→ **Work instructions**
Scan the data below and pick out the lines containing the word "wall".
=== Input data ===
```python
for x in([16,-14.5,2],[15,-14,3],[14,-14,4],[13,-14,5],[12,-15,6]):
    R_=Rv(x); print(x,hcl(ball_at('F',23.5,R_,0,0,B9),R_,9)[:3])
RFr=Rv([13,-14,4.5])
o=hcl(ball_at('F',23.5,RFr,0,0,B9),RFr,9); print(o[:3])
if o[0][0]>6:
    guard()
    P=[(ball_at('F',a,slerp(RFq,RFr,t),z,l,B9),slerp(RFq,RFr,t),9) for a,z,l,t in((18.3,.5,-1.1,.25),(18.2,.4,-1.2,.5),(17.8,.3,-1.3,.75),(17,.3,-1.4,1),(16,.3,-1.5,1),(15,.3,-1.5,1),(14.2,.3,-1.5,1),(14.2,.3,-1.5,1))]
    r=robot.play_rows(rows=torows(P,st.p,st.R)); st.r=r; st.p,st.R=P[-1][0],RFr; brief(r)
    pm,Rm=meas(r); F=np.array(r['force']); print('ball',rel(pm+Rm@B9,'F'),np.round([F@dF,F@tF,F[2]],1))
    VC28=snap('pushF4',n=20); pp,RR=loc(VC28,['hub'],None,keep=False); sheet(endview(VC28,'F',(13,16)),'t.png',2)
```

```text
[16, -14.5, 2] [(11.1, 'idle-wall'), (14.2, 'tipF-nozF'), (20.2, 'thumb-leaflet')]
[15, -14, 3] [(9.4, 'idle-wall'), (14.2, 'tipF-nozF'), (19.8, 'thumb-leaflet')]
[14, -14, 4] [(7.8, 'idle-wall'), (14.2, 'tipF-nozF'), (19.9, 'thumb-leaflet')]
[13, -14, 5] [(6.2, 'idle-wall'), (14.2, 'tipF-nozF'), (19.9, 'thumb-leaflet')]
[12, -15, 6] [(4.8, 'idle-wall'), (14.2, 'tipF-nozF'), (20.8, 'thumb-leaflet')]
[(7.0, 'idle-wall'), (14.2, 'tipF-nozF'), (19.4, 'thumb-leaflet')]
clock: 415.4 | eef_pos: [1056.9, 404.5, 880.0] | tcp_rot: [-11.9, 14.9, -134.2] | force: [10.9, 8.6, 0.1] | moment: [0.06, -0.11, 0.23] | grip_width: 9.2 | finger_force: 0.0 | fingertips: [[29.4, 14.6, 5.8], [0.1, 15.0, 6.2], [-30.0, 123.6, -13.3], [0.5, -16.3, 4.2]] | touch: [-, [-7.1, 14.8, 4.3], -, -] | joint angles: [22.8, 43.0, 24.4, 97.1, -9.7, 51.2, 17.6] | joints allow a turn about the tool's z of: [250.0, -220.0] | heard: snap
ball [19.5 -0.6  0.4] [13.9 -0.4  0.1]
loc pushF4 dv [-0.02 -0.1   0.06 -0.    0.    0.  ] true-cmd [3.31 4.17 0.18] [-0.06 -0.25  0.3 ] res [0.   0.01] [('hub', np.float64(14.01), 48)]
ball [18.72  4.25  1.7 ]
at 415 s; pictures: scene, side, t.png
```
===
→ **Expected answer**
[16, -14.5, 2] [(11.1, 'idle-wall'), (14.2, 'tipF-nozF'), (20.2, 'thumb-leaflet')]
[15, -14, 3] [(9.4, 'idle-wall'), (14.2, 'tipF-nozF'), (19.8, 'thumb-leaflet')]
[14, -14, 4] [(7.8, 'idle-wall'), (14.2, 'tipF-nozF'), (19.9, 'thumb-leaflet')]
[13, -14, 5] [(6.2, 'idle-wall'), (14.2, 'tipF-nozF'), (19.9, 'thumb-leaflet')]
[12, -15, 6] [(4.8, 'idle-wall'), (14.2, 'tipF-nozF'), (20.8, 'thumb-leaflet')]
[(7.0, 'idle-wall'), (14.2, 'tipF-nozF'), (19.4, 'thumb-leaflet')]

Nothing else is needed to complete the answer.